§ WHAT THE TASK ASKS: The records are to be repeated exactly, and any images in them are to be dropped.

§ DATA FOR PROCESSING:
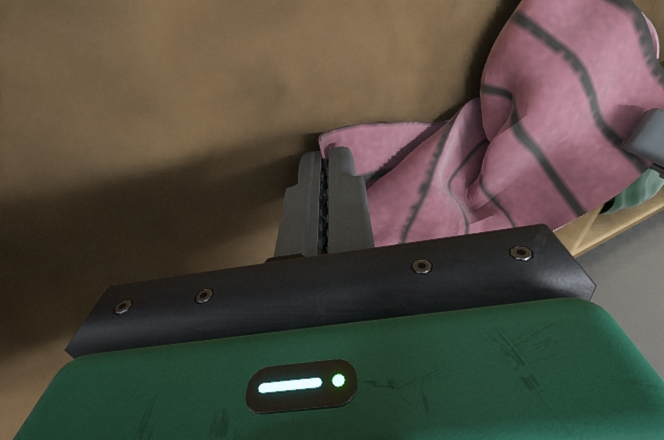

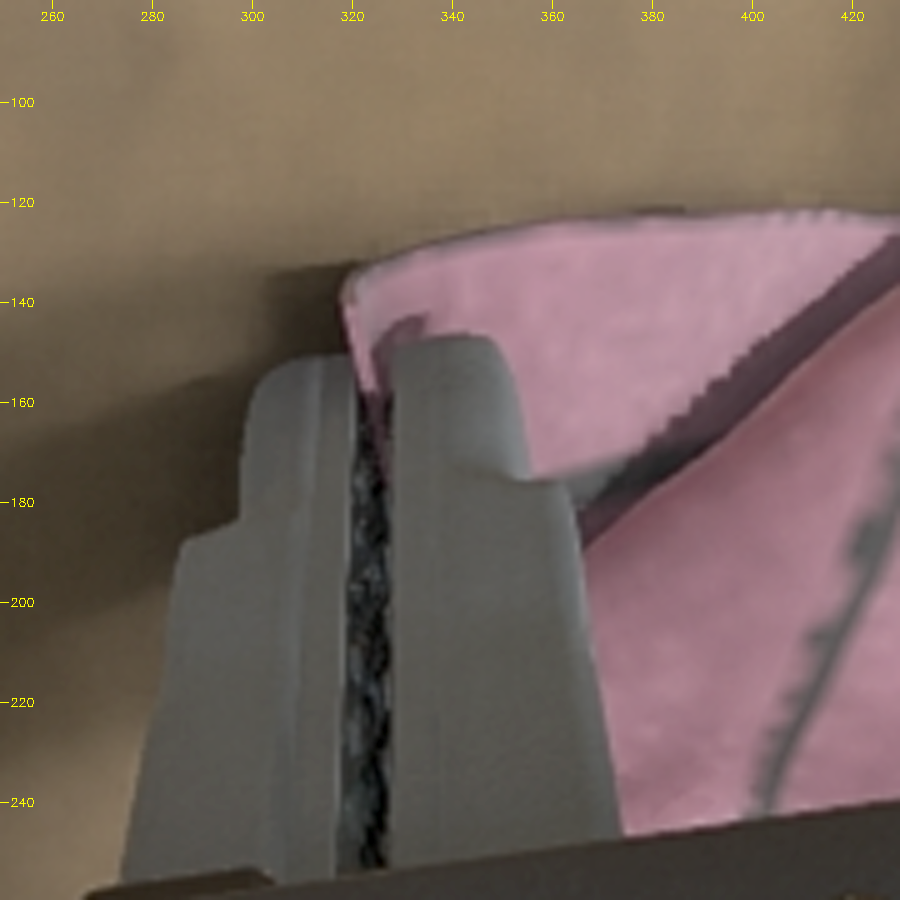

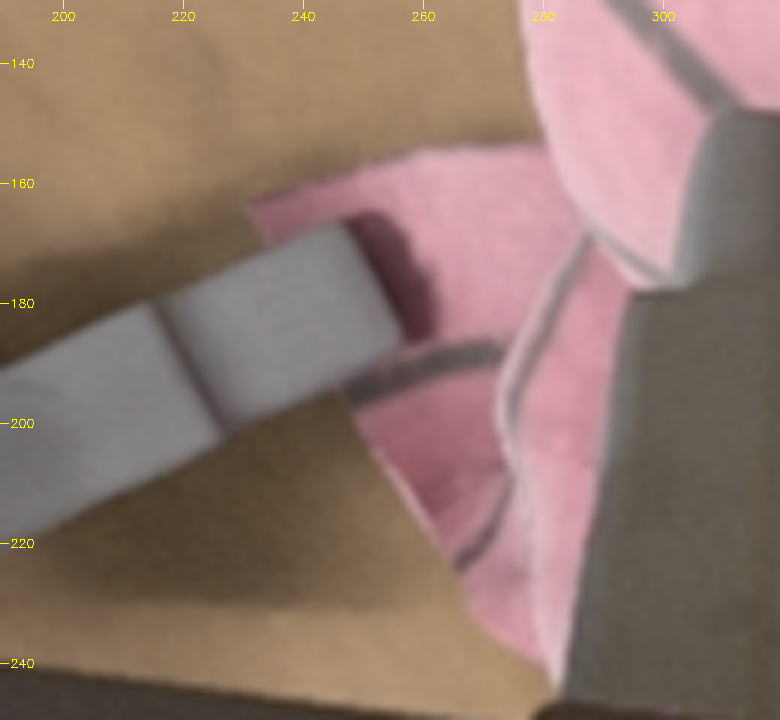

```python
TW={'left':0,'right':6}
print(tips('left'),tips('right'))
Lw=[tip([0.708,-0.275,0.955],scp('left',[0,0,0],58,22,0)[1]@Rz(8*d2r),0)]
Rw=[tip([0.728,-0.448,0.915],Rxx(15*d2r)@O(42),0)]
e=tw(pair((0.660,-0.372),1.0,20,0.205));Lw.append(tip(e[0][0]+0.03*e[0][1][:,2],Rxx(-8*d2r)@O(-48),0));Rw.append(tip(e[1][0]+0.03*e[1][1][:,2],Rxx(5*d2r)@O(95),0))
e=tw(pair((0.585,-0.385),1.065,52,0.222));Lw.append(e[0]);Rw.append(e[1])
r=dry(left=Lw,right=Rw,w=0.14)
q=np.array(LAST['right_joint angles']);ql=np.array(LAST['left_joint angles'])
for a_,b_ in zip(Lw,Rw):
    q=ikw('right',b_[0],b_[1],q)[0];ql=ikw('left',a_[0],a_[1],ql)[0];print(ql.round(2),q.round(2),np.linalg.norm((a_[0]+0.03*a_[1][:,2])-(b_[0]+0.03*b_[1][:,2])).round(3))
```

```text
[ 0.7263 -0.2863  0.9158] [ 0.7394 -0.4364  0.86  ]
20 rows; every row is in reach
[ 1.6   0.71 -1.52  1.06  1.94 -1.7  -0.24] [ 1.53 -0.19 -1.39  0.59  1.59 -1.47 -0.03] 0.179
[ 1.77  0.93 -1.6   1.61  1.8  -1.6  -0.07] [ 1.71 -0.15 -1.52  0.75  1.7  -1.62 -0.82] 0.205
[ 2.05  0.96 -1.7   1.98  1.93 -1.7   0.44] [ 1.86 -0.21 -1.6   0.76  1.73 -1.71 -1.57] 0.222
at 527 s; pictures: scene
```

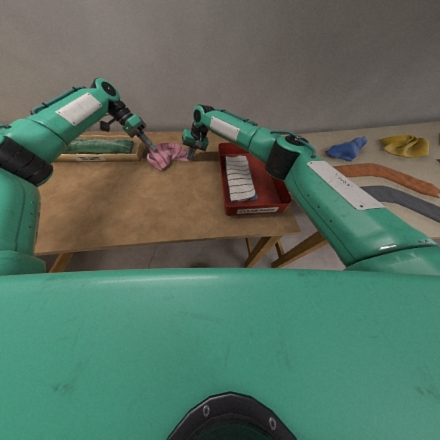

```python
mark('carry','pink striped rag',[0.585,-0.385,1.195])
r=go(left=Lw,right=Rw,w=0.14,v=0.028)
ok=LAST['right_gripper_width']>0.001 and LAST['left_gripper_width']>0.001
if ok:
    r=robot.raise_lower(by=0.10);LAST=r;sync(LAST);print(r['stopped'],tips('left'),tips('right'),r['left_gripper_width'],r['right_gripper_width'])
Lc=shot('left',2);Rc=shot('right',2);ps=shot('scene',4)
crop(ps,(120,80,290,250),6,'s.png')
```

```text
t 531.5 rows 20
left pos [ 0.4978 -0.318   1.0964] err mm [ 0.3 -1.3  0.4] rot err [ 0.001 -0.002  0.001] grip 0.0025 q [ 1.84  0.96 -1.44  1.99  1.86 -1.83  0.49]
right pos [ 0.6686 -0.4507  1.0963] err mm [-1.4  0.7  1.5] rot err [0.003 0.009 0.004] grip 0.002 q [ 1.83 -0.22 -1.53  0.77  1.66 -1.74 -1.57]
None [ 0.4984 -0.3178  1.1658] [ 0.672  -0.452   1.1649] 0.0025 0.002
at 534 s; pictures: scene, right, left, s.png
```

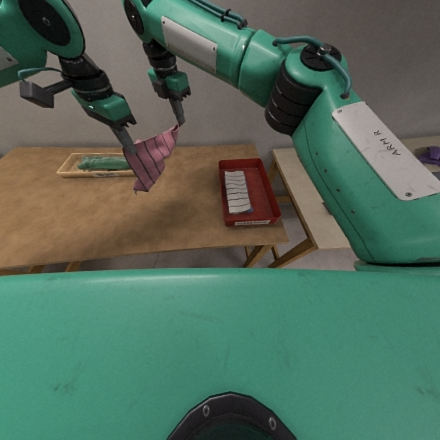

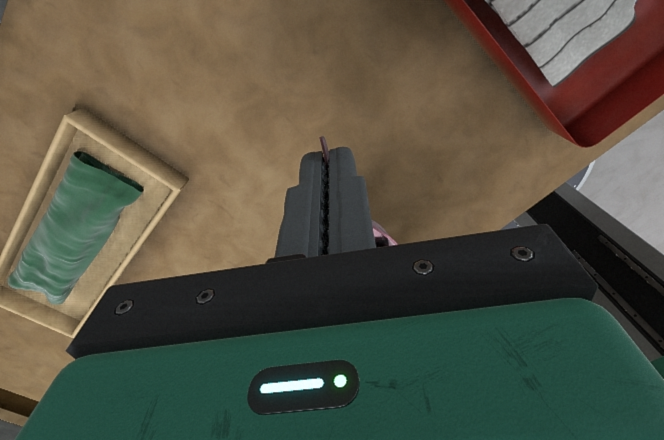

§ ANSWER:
```python
TW={'left':0,'right':6}
print(tips('left'),tips('right'))
Lw=[tip([0.708,-0.275,0.955],scp('left',[0,0,0],58,22,0)[1]@Rz(8*d2r),0)]
Rw=[tip([0.728,-0.448,0.915],Rxx(15*d2r)@O(42),0)]
e=tw(pair((0.660,-0.372),1.0,20,0.205));Lw.append(tip(e[0][0]+0.03*e[0][1][:,2],Rxx(-8*d2r)@O(-48),0));Rw.append(tip(e[1][0]+0.03*e[1][1][:,2],Rxx(5*d2r)@O(95),0))
e=tw(pair((0.585,-0.385),1.065,52,0.222));Lw.append(e[0]);Rw.append(e[1])
r=dry(left=Lw,right=Rw,w=0.14)
q=np.array(LAST['right_joint angles']);ql=np.array(LAST['left_joint angles'])
for a_,b_ in zip(Lw,Rw):
    q=ikw('right',b_[0],b_[1],q)[0];ql=ikw('left',a_[0],a_[1],ql)[0];print(ql.round(2),q.round(2),np.linalg.norm((a_[0]+0.03*a_[1][:,2])-(b_[0]+0.03*b_[1][:,2])).round(3))
```

```text
[ 0.7263 -0.2863  0.9158] [ 0.7394 -0.4364  0.86  ]
20 rows; every row is in reach
[ 1.6   0.71 -1.52  1.06  1.94 -1.7  -0.24] [ 1.53 -0.19 -1.39  0.59  1.59 -1.47 -0.03] 0.179
[ 1.77  0.93 -1.6   1.61  1.8  -1.6  -0.07] [ 1.71 -0.15 -1.52  0.75  1.7  -1.62 -0.82] 0.205
[ 2.05  0.96 -1.7   1.98  1.93 -1.7   0.44] [ 1.86 -0.21 -1.6   0.76  1.73 -1.71 -1.57] 0.222
at 527 s; pictures: scene
```


```python
mark('carry','pink striped rag',[0.585,-0.385,1.195])
r=go(left=Lw,right=Rw,w=0.14,v=0.028)
ok=LAST['right_gripper_width']>0.001 and LAST['left_gripper_width']>0.001
if ok:
    r=robot.raise_lower(by=0.10);LAST=r;sync(LAST);print(r['stopped'],tips('left'),tips('right'),r['left_gripper_width'],r['right_gripper_width'])
Lc=shot('left',2);Rc=shot('right',2);ps=shot('scene',4)
crop(ps,(120,80,290,250),6,'s.png')
```

```text
t 531.5 rows 20
left pos [ 0.4978 -0.318   1.0964] err mm [ 0.3 -1.3  0.4] rot err [ 0.001 -0.002  0.001] grip 0.0025 q [ 1.84  0.96 -1.44  1.99  1.86 -1.83  0.49]
right pos [ 0.6686 -0.4507  1.0963] err mm [-1.4  0.7  1.5] rot err [0.003 0.009 0.004] grip 0.002 q [ 1.83 -0.22 -1.53  0.77  1.66 -1.74 -1.57]
None [ 0.4984 -0.3178  1.1658] [ 0.672  -0.452   1.1649] 0.0025 0.002
at 534 s; pictures: scene, right, left, s.png
```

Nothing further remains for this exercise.